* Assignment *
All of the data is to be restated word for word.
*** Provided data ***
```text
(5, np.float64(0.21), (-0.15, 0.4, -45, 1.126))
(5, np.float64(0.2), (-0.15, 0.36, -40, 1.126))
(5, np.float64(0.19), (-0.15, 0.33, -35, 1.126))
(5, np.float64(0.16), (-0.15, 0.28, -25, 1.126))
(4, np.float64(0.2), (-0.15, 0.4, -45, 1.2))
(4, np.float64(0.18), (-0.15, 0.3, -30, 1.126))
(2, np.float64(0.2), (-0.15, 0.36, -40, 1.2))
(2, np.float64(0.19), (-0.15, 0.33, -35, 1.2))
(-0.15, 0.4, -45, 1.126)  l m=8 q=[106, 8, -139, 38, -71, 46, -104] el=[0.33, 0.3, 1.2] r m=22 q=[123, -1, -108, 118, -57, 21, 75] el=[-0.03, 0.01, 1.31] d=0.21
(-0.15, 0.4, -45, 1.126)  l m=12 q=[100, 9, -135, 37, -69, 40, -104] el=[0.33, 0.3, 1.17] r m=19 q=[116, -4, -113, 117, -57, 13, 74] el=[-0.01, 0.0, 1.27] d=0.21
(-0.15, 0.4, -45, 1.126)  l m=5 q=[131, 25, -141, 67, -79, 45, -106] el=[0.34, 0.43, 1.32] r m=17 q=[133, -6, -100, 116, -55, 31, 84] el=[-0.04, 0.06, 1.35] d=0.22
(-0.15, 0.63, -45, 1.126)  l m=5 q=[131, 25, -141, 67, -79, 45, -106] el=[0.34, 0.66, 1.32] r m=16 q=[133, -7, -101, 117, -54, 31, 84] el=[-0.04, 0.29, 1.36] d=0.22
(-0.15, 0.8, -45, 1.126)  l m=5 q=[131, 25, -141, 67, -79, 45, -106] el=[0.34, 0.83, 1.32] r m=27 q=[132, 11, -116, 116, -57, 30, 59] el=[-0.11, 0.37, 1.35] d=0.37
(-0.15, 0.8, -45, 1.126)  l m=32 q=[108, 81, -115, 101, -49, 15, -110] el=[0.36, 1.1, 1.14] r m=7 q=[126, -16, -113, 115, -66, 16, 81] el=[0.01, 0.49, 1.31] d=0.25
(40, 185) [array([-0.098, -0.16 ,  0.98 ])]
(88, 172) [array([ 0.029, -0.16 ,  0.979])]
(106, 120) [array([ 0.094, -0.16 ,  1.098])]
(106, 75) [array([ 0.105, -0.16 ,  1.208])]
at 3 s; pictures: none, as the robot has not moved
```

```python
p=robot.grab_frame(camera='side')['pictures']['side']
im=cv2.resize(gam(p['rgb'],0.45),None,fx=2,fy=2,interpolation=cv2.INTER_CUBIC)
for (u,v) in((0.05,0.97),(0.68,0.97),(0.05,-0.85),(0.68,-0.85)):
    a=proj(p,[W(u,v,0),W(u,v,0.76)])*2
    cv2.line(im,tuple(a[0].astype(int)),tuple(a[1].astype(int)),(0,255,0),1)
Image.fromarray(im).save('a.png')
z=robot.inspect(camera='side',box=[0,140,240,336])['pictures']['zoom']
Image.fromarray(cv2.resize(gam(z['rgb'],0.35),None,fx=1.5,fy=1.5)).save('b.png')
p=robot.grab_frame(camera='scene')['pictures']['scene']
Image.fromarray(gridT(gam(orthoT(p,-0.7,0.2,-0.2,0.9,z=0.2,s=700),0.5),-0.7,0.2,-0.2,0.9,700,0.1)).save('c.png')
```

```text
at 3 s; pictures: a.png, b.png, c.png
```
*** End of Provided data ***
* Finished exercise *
```text
(5, np.float64(0.21), (-0.15, 0.4, -45, 1.126))
(5, np.float64(0.2), (-0.15, 0.36, -40, 1.126))
(5, np.float64(0.19), (-0.15, 0.33, -35, 1.126))
(5, np.float64(0.16), (-0.15, 0.28, -25, 1.126))
(4, np.float64(0.2), (-0.15, 0.4, -45, 1.2))
(4, np.float64(0.18), (-0.15, 0.3, -30, 1.126))
(2, np.float64(0.2), (-0.15, 0.36, -40, 1.2))
(2, np.float64(0.19), (-0.15, 0.33, -35, 1.2))
(-0.15, 0.4, -45, 1.126)  l m=8 q=[106, 8, -139, 38, -71, 46, -104] el=[0.33, 0.3, 1.2] r m=22 q=[123, -1, -108, 118, -57, 21, 75] el=[-0.03, 0.01, 1.31] d=0.21
(-0.15, 0.4, -45, 1.126)  l m=12 q=[100, 9, -135, 37, -69, 40, -104] el=[0.33, 0.3, 1.17] r m=19 q=[116, -4, -113, 117, -57, 13, 74] el=[-0.01, 0.0, 1.27] d=0.21
(-0.15, 0.4, -45, 1.126)  l m=5 q=[131, 25, -141, 67, -79, 45, -106] el=[0.34, 0.43, 1.32] r m=17 q=[133, -6, -100, 116, -55, 31, 84] el=[-0.04, 0.06, 1.35] d=0.22
(-0.15, 0.63, -45, 1.126)  l m=5 q=[131, 25, -141, 67, -79, 45, -106] el=[0.34, 0.66, 1.32] r m=16 q=[133, -7, -101, 117, -54, 31, 84] el=[-0.04, 0.29, 1.36] d=0.22
(-0.15, 0.8, -45, 1.126)  l m=5 q=[131, 25, -141, 67, -79, 45, -106] el=[0.34, 0.83, 1.32] r m=27 q=[132, 11, -116, 116, -57, 30, 59] el=[-0.11, 0.37, 1.35] d=0.37
(-0.15, 0.8, -45, 1.126)  l m=32 q=[108, 81, -115, 101, -49, 15, -110] el=[0.36, 1.1, 1.14] r m=7 q=[126, -16, -113, 115, -66, 16, 81] el=[0.01, 0.49, 1.31] d=0.25
(40, 185) [array([-0.098, -0.16 ,  0.98 ])]
(88, 172) [array([ 0.029, -0.16 ,  0.979])]
(106, 120) [array([ 0.094, -0.16 ,  1.098])]
(106, 75) [array([ 0.105, -0.16 ,  1.208])]
at 3 s; pictures: none, as the robot has not moved
```

```python
p=robot.grab_frame(camera='side')['pictures']['side']
im=cv2.resize(gam(p['rgb'],0.45),None,fx=2,fy=2,interpolation=cv2.INTER_CUBIC)
for (u,v) in((0.05,0.97),(0.68,0.97),(0.05,-0.85),(0.68,-0.85)):
    a=proj(p,[W(u,v,0),W(u,v,0.76)])*2
    cv2.line(im,tuple(a[0].astype(int)),tuple(a[1].astype(int)),(0,255,0),1)
Image.fromarray(im).save('a.png')
z=robot.inspect(camera='side',box=[0,140,240,336])['pictures']['zoom']
Image.fromarray(cv2.resize(gam(z['rgb'],0.35),None,fx=1.5,fy=1.5)).save('b.png')
p=robot.grab_frame(camera='scene')['pictures']['scene']
Image.fromarray(gridT(gam(orthoT(p,-0.7,0.2,-0.2,0.9,z=0.2,s=700),0.5),-0.7,0.2,-0.2,0.9,700,0.1)).save('c.png')
```

```text
at 3 s; pictures: a.png, b.png, c.png
```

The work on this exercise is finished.